1 is a sectional view of a semiconductor device mounted according to an embodiment of the present invention, FIG. 2 is a top view of the same, and FIG. 3 is a sectional view of a semiconductor device mounted according to a different embodiment of the present invention. 4
The figure is a top view of the same as above, Figure 5 is a simplified diagram showing an example of the resin suction device used in the present invention, Figure 6 is a simplified diagram of the main body of the same device, and Figure 7 is mounted by the conventional resin filling method.
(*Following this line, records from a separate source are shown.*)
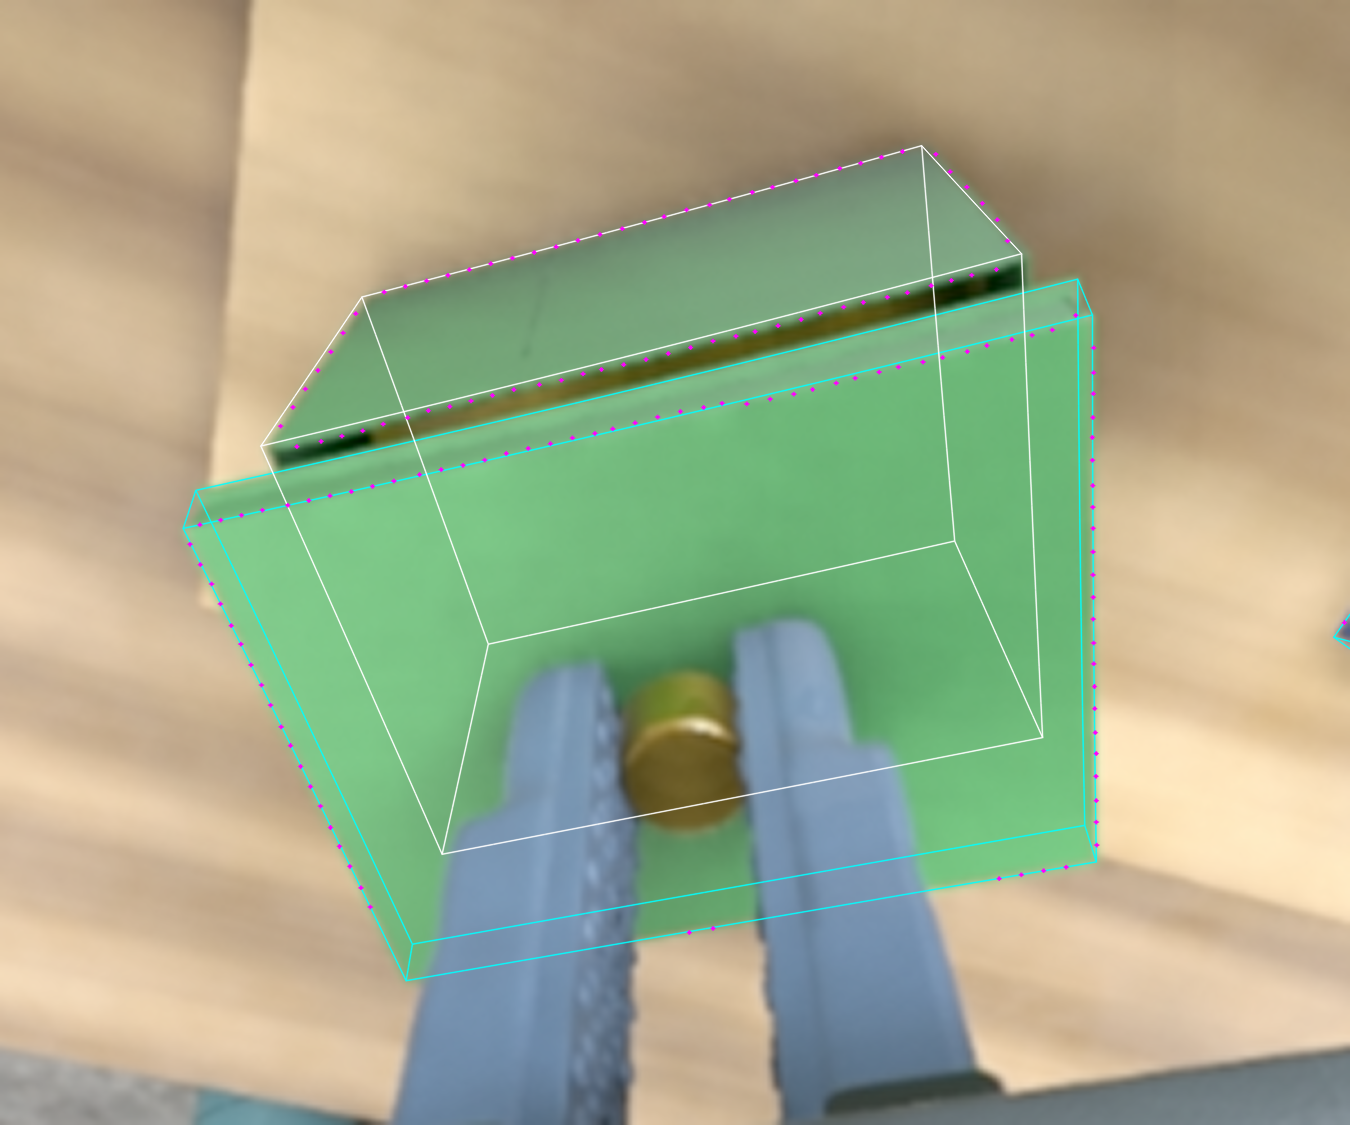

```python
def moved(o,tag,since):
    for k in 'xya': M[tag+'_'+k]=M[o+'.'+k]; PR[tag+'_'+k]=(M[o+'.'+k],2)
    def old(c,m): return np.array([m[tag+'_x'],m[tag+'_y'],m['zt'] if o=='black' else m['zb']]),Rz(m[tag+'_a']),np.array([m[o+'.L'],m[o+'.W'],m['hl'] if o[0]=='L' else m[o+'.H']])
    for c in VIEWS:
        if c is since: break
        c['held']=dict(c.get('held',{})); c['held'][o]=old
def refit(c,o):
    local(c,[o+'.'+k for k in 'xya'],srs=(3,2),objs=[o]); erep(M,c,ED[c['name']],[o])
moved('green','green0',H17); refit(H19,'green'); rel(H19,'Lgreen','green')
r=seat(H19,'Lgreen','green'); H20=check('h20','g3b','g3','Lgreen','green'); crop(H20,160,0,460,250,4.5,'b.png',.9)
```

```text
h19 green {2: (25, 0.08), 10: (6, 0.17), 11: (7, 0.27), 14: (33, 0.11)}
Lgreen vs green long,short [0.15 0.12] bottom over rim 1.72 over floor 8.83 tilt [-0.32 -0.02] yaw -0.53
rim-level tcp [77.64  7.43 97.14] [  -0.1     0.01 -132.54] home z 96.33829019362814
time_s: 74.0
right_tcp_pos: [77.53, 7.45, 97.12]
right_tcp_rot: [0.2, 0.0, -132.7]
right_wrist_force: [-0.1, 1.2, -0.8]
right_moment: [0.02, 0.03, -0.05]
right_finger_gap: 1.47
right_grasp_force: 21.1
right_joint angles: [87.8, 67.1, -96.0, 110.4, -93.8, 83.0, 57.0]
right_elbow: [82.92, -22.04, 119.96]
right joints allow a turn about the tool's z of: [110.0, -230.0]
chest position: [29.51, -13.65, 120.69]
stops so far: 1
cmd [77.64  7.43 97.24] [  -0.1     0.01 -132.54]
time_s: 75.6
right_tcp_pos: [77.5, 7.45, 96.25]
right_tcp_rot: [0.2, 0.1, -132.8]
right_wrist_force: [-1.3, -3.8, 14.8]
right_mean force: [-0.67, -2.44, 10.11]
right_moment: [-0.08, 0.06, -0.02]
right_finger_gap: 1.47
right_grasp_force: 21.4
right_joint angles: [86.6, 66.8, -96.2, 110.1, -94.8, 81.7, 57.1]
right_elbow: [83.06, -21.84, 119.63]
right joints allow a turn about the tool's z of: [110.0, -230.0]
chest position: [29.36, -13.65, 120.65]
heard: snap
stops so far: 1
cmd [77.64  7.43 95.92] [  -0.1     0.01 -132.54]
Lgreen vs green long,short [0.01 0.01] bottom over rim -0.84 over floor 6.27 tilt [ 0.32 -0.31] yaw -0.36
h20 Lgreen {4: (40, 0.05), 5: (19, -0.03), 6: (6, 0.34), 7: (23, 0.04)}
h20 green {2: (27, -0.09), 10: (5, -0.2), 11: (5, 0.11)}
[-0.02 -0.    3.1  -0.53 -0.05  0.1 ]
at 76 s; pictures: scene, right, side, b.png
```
FIG. DESCRIPTION OF SYMBOLS 1... Semiconductor element, 2... Substrate, 3... Conductor metal, 4... Protruding connection electrode (hump), 5... Liquid resin, 6... Resin unfilled part, 7... ...hole.

Claims (2)

[Claims] (1) In mounting a semiconductor element by mounting a semiconductor element on a substrate using the face-down bonding method and filling liquid resin between the semiconductor element and the substrate, the filling of the liquid resin corresponds to the semiconductor element surface of the substrate. 1. A method for mounting a semiconductor element, characterized in that the semiconductor element is press-fitted through a hole provided at a position where the semiconductor element is mounted. (2) In mounting a semiconductor element by mounting a semiconductor element on a substrate using the face-down bonding method and filling a liquid resin between the semiconductor element and the substrate, the liquid resin is filled into the gap between the semiconductor element and the substrate. 1. A method for mounting a semiconductor device, comprising applying a liquid resin to an opening, and then sucking the liquid resin through a hole provided at a position corresponding to the semiconductor device surface of a substrate.